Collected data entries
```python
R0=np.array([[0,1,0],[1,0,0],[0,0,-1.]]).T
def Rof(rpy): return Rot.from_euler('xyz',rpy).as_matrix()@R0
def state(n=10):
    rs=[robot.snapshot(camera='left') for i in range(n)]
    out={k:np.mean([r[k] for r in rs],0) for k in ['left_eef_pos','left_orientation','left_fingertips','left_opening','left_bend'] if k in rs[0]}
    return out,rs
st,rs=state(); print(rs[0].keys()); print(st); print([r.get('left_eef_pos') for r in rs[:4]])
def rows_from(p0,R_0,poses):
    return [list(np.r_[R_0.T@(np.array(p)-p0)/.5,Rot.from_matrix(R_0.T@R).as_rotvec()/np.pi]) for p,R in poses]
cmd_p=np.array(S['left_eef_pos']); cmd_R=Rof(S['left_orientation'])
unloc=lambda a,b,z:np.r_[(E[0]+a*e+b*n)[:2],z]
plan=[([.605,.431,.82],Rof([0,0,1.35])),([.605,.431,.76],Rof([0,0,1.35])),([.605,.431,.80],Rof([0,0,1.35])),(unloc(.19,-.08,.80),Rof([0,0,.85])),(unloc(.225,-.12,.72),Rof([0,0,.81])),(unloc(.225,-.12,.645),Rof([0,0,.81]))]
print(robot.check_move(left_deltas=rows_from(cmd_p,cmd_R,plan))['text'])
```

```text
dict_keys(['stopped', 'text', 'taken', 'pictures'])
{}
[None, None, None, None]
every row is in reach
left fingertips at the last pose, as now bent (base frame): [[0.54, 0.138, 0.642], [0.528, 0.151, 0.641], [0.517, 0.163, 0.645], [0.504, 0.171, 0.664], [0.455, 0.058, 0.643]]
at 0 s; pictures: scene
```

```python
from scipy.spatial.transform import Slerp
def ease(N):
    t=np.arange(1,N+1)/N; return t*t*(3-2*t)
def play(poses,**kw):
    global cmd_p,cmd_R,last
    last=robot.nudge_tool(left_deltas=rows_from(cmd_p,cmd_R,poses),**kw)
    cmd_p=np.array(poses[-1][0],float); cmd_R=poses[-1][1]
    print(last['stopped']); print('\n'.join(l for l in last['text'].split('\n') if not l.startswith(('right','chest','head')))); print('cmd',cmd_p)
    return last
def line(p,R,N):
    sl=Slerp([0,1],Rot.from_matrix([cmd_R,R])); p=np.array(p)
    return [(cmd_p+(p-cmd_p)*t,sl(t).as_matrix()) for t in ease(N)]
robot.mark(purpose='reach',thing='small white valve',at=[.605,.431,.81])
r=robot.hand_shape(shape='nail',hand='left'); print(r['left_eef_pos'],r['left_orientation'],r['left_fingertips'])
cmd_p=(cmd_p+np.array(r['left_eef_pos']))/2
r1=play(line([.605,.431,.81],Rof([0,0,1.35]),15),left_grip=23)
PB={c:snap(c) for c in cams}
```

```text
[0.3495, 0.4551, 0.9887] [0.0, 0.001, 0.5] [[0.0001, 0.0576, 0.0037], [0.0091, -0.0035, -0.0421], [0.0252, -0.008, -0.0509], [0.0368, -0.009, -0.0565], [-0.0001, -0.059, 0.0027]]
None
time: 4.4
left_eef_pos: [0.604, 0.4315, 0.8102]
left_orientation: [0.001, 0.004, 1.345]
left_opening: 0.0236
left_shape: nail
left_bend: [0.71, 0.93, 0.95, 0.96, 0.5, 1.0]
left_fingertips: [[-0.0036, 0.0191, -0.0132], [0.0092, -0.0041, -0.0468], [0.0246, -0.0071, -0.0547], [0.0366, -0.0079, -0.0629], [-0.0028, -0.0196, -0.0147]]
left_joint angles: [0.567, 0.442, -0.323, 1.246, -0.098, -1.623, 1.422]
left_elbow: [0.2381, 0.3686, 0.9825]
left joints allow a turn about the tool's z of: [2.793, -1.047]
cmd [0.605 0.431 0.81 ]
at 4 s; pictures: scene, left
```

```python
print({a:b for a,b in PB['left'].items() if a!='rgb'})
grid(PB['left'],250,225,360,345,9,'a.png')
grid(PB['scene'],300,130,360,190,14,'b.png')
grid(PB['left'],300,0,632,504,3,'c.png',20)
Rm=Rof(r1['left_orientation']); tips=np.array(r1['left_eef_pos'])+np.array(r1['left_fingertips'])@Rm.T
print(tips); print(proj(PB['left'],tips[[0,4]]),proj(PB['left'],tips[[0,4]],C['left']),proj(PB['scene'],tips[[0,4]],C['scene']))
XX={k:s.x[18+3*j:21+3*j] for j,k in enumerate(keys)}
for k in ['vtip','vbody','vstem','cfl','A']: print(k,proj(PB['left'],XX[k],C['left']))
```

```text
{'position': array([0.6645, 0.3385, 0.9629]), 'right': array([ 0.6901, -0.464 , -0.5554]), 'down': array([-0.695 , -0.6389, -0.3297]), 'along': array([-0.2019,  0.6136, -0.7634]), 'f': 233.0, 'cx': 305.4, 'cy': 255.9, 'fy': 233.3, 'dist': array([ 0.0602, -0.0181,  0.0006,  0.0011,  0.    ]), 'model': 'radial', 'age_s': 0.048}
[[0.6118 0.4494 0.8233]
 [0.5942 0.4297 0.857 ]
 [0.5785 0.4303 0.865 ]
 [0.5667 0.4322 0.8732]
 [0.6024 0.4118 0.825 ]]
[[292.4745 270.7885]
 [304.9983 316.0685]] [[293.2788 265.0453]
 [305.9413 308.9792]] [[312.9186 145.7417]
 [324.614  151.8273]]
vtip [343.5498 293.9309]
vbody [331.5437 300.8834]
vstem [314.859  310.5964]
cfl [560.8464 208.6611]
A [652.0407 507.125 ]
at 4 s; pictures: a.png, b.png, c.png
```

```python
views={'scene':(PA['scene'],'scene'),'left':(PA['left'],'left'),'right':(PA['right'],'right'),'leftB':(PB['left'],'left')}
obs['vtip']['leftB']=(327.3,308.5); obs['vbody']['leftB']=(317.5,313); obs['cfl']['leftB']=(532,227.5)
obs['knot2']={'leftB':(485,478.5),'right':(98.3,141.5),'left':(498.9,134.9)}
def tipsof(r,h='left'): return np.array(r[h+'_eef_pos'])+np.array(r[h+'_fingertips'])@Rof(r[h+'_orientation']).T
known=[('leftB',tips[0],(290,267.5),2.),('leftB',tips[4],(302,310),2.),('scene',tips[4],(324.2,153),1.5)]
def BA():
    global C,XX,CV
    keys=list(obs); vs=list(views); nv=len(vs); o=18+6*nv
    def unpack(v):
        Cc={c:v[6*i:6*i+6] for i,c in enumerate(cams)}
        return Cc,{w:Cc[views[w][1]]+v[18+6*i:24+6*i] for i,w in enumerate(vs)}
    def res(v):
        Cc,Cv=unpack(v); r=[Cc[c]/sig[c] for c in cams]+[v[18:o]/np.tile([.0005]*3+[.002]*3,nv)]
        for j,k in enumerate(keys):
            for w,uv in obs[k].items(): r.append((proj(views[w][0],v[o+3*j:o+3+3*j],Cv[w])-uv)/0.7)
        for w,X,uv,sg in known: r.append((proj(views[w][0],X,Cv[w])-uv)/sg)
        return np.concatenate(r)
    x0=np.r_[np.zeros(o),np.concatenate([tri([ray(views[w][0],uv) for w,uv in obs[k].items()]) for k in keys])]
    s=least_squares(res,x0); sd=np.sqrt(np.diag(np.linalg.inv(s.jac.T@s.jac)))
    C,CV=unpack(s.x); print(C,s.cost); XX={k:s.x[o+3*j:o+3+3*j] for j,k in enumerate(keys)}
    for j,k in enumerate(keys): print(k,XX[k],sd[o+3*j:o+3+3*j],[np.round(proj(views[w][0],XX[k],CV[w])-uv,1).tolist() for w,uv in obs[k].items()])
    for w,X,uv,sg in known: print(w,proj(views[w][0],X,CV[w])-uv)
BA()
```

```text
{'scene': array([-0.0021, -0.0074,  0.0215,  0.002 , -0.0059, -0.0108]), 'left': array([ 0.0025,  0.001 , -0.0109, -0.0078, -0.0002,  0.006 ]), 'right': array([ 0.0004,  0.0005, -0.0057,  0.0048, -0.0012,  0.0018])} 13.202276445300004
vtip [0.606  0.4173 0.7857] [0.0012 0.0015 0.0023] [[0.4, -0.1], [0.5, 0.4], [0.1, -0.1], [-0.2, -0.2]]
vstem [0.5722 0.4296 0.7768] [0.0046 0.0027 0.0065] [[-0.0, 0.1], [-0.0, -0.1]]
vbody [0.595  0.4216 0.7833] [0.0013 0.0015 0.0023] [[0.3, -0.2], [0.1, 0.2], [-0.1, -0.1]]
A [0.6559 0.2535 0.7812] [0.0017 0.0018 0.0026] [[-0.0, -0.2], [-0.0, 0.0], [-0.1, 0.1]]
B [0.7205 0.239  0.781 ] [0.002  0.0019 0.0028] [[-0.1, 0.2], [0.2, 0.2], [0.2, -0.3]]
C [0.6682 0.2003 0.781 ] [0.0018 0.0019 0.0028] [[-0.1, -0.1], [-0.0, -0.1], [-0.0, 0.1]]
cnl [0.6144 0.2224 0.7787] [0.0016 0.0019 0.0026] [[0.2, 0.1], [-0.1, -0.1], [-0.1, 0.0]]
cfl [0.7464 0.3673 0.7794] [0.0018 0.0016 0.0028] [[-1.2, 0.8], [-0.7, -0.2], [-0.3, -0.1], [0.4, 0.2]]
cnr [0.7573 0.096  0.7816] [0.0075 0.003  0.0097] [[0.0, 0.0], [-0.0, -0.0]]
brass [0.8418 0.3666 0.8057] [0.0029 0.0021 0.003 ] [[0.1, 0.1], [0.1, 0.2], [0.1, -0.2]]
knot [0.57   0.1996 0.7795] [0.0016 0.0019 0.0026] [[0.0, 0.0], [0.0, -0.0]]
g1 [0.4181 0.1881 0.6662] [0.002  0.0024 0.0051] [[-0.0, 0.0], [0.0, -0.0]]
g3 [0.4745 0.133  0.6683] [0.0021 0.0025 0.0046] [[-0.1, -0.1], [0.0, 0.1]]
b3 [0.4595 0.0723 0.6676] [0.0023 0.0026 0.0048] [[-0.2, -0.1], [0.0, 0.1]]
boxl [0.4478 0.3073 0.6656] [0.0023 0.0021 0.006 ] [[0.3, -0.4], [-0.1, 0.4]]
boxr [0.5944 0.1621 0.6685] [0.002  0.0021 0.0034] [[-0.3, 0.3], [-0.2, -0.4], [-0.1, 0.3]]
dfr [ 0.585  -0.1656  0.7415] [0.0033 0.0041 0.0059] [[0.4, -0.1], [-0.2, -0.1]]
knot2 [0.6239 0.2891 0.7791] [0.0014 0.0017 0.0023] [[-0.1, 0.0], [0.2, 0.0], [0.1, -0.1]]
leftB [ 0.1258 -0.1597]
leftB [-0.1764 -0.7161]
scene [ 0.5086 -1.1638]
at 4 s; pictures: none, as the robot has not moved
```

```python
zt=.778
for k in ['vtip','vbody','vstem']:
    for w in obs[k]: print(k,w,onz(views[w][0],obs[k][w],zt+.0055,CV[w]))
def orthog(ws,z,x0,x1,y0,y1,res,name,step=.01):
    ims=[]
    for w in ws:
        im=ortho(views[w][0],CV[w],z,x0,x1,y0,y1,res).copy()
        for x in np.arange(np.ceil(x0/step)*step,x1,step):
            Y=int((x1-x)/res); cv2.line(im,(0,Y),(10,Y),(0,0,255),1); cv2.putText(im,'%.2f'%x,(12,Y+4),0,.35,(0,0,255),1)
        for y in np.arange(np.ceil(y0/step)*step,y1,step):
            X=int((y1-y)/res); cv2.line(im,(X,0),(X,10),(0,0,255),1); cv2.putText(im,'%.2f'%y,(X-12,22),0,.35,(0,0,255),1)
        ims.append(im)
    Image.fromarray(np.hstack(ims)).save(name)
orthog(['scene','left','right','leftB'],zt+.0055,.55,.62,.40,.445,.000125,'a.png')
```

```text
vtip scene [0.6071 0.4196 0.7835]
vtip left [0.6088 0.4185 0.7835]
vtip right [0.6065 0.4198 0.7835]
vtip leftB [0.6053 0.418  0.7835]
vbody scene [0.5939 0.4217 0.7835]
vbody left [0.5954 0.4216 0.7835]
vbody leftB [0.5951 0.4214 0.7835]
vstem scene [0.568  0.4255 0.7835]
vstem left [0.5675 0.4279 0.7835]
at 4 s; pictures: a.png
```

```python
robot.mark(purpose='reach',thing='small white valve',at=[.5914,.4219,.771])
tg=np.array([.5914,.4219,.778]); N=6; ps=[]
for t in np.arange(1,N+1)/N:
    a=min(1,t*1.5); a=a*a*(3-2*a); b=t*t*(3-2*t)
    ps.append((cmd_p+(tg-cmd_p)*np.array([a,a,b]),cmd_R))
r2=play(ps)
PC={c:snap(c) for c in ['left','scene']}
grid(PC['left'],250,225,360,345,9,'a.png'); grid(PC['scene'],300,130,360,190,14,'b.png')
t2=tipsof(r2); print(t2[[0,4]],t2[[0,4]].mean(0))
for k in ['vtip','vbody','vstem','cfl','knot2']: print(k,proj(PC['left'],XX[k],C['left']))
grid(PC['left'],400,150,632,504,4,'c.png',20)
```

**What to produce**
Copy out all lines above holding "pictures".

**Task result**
dict_keys(['stopped', 'text', 'taken', 'pictures'])
at 0 s; pictures: scene
at 4 s; pictures: scene, left
at 4 s; pictures: a.png, b.png, c.png
at 4 s; pictures: none, as the robot has not moved
at 4 s; pictures: a.png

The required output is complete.